Monday, June 29, 2009

Urban Planning - Edina Style

Keeping Country Club . . . Country Club

My law-practicing days (in the early '90's) are fading fast, but I do recall a basic principle about constitutional (vs. unconstitutional) zoning restrictions: general rules with a strong public policy component work, overly specific ones don't.

So, cities that don't want Wal-Mart's can't simply pass an ordinance saying, "no Wal-Mart's." Rather, they have to pass an ordinance prohibiting "retail buildings bigger than 200,000 square feet within city limits."

What makes me think of this is various local cities' efforts to control tear-down's, and specficially, McMansion's.

The city's goal may very well be to ban tacky, lot-devouring McMansion's. However, for legal reasons, the city's tack has to be more general.

Like, "no tear-downs of historically significant, pre-1944 residential structures in the Country Club neighborhood" (my paraphrase).

That's how Edina does it, anyways.

Is it effective?

Take a drive through Country Club, and you'll have your answer.

Tuesday, August 12, 2008

Tear-Down Economics

From Worst to First,
or, Housing "Leapfrog"

More than one would-be Seller has quietly harbored the hope that they wouldn't have to spend big money getting their home ready for market -- or face Buyers beating them up on their home's condition -- because, after all, "it's probably a tear-down." Unfortunately, more than 95% of the time, they're wrong.

Forget that many people are retrenching now in the face of a tough economy, or that new home construction is down dramatically and many builders are in full retreat. Most homes aren't tear-down's for the simple reason that the block won't support the new home's price.

Saved by the Wrecking Ball?

First, a caveat. Subject to local zoning rules and your neighbors' forbearance, your home is still your castle. If you want to tear it down and build a new one -- and have the money -- you probably can, even if it makes no economic sense whatsoever. There are plenty of examples where, either because of the owner's attachment to a particular piece of land, long-standing social ties on the block, etc., the location is decided first, the home (and building budget) second.
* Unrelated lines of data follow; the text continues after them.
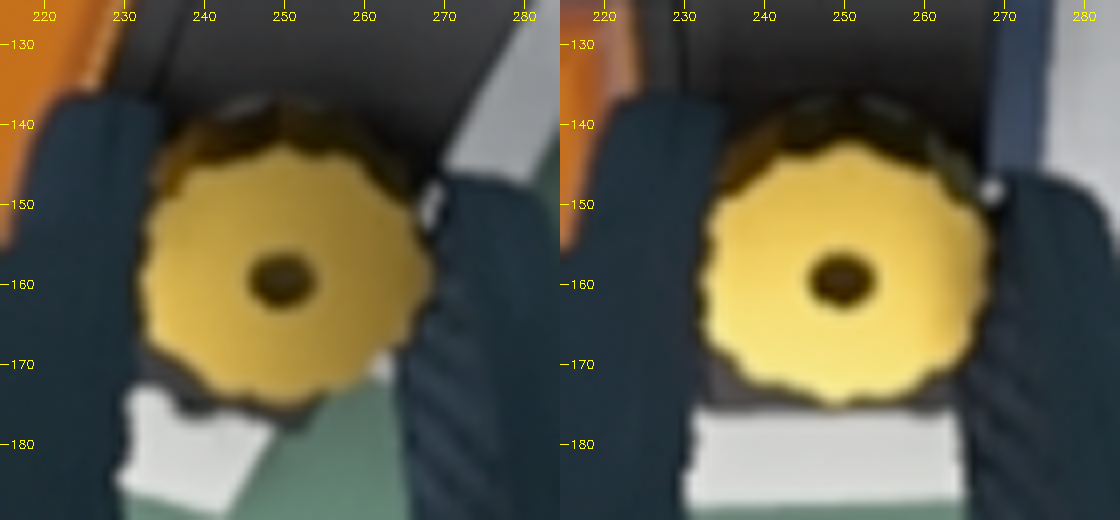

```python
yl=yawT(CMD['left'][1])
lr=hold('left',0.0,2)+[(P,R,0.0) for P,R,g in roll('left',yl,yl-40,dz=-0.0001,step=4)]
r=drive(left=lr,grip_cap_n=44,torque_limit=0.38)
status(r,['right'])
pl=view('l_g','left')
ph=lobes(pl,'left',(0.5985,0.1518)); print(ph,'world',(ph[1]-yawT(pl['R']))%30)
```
However, most people contemplating doing a tear-down at least pause to calculate whether it's a good investment. And if it's a builder contemplating doing a new "spec" home (as in "speculative," or, "build it and they will come"), that's the ONLY consideration.

Rules of Thumb

So, you start at the end: How expensive can a new home on the block be before it sticks out? If prevailing prices nearby are $600k - $800k, you can probably go as much as 20% higher (to around $1M), especially if the neighborhood trend is clearly up. However, anything more than that is risky. After all, if your budget for a new home is $1.5M, you'd probably want to build it on a block where the other homes also cost that much.

The other relevant consideration is the established ratio of land to home prices. Conventionally, land accounts for 25%-33% of the total land-plus-home cost. So, most $1M homes sit on lots worth $250k to $333k. Again, common sense suggests why: a $1M home on a $500k lot would feel undersized, while the same home on a $100k lot would seem ridiculously out-of-place.
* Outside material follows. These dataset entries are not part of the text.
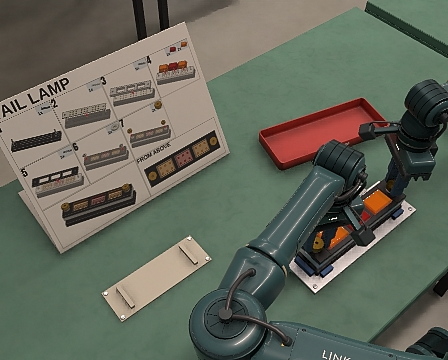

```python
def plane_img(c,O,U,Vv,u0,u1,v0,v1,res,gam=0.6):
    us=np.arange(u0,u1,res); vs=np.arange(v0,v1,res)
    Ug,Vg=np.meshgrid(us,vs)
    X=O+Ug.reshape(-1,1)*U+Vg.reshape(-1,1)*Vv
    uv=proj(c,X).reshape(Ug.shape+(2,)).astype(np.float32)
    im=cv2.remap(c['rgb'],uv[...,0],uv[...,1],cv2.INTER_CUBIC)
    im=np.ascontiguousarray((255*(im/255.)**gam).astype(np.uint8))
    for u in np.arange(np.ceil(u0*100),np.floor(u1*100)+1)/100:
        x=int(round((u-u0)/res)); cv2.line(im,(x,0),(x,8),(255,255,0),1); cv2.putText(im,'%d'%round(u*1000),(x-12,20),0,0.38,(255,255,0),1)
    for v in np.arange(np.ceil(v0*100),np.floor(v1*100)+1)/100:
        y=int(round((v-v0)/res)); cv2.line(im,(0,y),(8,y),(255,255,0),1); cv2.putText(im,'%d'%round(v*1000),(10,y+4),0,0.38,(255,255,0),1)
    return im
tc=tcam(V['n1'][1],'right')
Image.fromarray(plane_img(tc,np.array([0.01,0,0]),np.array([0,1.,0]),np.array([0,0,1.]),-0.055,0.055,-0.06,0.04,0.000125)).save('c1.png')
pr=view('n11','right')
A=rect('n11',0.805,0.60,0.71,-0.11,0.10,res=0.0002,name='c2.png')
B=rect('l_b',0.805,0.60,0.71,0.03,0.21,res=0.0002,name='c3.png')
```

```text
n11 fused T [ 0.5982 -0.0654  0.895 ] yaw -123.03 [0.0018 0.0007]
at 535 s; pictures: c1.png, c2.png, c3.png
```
Combine the foregoing and you come up with a fairly accurate rule of thumb: if the cost of the tear-down multiplied by 3.5 doesn't overshoot the top of the block, the home's a legitimate tear-down candidate. If it does, the answer's "no."

Housing "Leapfrog"

Note that the condition of the home isn't necessarily a consideration.

There are plenty of well-built, well-maintained homes scattered through expensive parts of Edina, Minnetonka, and around the City Lakes that have been torn-down that were not in disrepair. Rather, they typically were the "runt" on a choice block where the surrounding homes gradually became larger and more valuable (or abruptly -- I can name at least a couple Twin Cities neighborhoods that have seemed to metamorphose overnight!).

Because the margins on a luxury home are fatter than on a more modest home, builders will typically try to find the least expensive house on a block and replace it with the most expensive -- a process that can look like a game of "Housing Leapfrog."